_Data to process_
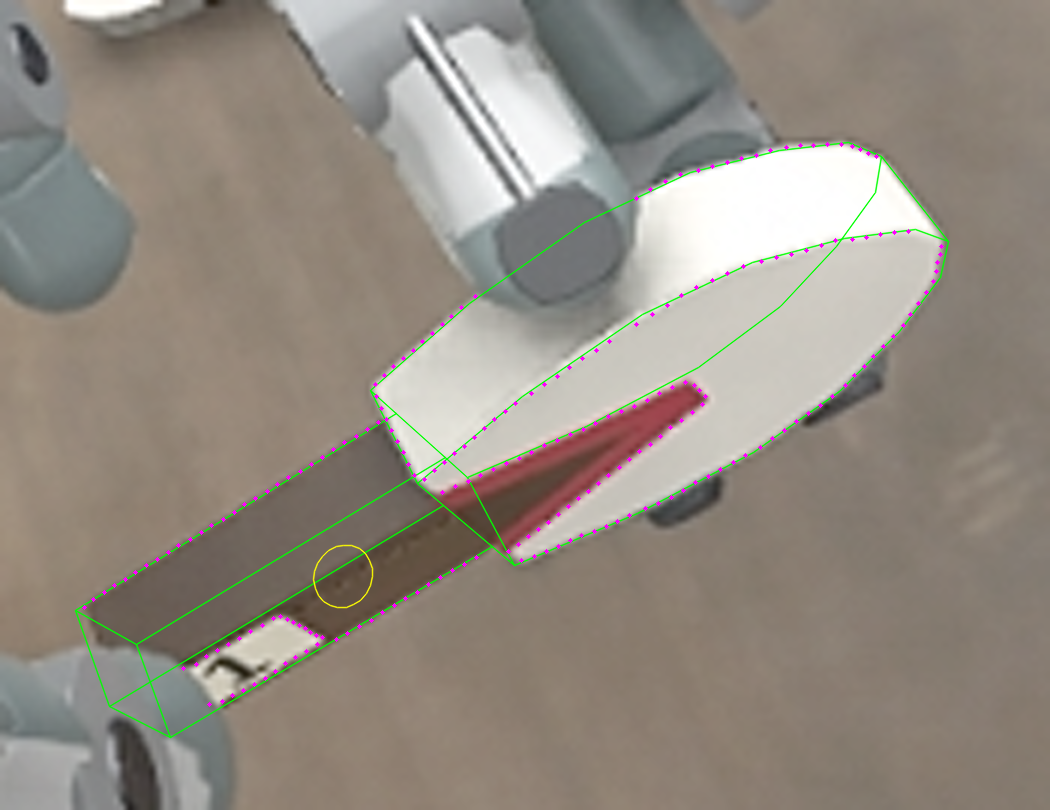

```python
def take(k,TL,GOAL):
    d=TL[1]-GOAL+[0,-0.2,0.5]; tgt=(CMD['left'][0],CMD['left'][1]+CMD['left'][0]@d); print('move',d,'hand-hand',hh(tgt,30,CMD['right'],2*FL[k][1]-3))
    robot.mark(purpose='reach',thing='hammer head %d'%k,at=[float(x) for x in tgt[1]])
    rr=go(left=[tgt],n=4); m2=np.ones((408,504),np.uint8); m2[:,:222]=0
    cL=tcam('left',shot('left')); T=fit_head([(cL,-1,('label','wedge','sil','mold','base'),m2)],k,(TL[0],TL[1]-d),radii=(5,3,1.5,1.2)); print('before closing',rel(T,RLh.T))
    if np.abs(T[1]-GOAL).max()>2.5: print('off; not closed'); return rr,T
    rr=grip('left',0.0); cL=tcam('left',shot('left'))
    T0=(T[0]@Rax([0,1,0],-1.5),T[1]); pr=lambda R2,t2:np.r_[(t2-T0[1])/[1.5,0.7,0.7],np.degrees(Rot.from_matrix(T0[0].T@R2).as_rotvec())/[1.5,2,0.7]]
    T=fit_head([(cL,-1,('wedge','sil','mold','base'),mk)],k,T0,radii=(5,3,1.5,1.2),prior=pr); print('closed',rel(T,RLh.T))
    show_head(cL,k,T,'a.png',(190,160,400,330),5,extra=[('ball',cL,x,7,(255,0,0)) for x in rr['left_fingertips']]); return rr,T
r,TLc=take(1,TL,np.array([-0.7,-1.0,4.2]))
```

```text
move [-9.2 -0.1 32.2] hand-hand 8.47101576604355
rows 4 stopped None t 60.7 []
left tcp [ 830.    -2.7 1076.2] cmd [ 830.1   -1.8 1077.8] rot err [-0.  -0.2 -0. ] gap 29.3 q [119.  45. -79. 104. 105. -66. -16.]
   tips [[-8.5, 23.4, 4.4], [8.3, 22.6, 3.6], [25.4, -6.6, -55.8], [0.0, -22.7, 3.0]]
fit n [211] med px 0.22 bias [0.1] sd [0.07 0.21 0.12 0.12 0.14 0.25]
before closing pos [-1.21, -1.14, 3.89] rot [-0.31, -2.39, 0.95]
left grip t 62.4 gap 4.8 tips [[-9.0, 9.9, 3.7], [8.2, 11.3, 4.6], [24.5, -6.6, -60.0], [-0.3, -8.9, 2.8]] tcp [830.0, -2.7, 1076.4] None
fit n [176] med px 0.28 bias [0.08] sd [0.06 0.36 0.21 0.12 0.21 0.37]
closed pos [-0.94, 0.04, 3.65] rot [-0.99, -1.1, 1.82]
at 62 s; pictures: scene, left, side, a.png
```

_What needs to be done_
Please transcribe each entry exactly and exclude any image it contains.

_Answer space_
```python
def take(k,TL,GOAL):
    d=TL[1]-GOAL+[0,-0.2,0.5]; tgt=(CMD['left'][0],CMD['left'][1]+CMD['left'][0]@d); print('move',d,'hand-hand',hh(tgt,30,CMD['right'],2*FL[k][1]-3))
    robot.mark(purpose='reach',thing='hammer head %d'%k,at=[float(x) for x in tgt[1]])
    rr=go(left=[tgt],n=4); m2=np.ones((408,504),np.uint8); m2[:,:222]=0
    cL=tcam('left',shot('left')); T=fit_head([(cL,-1,('label','wedge','sil','mold','base'),m2)],k,(TL[0],TL[1]-d),radii=(5,3,1.5,1.2)); print('before closing',rel(T,RLh.T))
    if np.abs(T[1]-GOAL).max()>2.5: print('off; not closed'); return rr,T
    rr=grip('left',0.0); cL=tcam('left',shot('left'))
    T0=(T[0]@Rax([0,1,0],-1.5),T[1]); pr=lambda R2,t2:np.r_[(t2-T0[1])/[1.5,0.7,0.7],np.degrees(Rot.from_matrix(T0[0].T@R2).as_rotvec())/[1.5,2,0.7]]
    T=fit_head([(cL,-1,('wedge','sil','mold','base'),mk)],k,T0,radii=(5,3,1.5,1.2),prior=pr); print('closed',rel(T,RLh.T))
    show_head(cL,k,T,'a.png',(190,160,400,330),5,extra=[('ball',cL,x,7,(255,0,0)) for x in rr['left_fingertips']]); return rr,T
r,TLc=take(1,TL,np.array([-0.7,-1.0,4.2]))
```

```text
move [-9.2 -0.1 32.2] hand-hand 8.47101576604355
rows 4 stopped None t 60.7 []
left tcp [ 830.    -2.7 1076.2] cmd [ 830.1   -1.8 1077.8] rot err [-0.  -0.2 -0. ] gap 29.3 q [119.  45. -79. 104. 105. -66. -16.]
   tips [[-8.5, 23.4, 4.4], [8.3, 22.6, 3.6], [25.4, -6.6, -55.8], [0.0, -22.7, 3.0]]
fit n [211] med px 0.22 bias [0.1] sd [0.07 0.21 0.12 0.12 0.14 0.25]
before closing pos [-1.21, -1.14, 3.89] rot [-0.31, -2.39, 0.95]
left grip t 62.4 gap 4.8 tips [[-9.0, 9.9, 3.7], [8.2, 11.3, 4.6], [24.5, -6.6, -60.0], [-0.3, -8.9, 2.8]] tcp [830.0, -2.7, 1076.4] None
fit n [176] med px 0.28 bias [0.08] sd [0.06 0.36 0.21 0.12 0.21 0.37]
closed pos [-0.94, 0.04, 3.65] rot [-0.99, -1.1, 1.82]
at 62 s; pictures: scene, left, side, a.png
```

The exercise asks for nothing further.